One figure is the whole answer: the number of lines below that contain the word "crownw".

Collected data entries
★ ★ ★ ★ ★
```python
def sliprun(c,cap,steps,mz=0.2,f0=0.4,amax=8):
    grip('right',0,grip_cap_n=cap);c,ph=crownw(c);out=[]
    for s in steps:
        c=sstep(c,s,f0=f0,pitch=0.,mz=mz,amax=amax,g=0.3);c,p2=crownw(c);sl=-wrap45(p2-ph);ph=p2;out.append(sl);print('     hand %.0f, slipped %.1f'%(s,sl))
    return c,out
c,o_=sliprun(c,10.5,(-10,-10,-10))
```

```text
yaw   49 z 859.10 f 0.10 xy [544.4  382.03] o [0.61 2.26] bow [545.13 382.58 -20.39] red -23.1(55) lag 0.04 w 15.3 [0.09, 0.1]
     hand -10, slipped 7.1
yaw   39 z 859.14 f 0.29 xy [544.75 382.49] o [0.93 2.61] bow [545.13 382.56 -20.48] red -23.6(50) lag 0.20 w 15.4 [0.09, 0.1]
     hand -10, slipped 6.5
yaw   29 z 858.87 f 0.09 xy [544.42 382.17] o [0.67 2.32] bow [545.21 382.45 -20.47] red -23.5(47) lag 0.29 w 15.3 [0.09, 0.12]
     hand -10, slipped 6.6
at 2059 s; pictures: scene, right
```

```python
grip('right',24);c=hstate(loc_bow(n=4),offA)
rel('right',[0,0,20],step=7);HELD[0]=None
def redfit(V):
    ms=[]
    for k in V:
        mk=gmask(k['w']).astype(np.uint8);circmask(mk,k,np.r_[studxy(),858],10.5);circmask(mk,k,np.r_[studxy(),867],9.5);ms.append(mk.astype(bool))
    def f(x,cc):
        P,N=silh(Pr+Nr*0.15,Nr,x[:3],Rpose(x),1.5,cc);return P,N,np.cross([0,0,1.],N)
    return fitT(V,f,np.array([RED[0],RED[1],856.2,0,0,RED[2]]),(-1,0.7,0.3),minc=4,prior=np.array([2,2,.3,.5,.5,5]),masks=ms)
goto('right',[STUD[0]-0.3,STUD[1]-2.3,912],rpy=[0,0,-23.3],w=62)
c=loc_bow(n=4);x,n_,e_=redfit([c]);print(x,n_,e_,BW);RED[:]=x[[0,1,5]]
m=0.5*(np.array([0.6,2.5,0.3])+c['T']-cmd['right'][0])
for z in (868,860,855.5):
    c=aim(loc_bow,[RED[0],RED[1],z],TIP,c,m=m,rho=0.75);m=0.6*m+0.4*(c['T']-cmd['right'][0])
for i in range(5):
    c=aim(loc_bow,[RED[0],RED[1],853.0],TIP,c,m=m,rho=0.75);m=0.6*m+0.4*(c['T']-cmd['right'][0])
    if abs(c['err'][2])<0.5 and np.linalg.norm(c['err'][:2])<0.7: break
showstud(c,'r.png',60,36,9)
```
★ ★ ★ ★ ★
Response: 2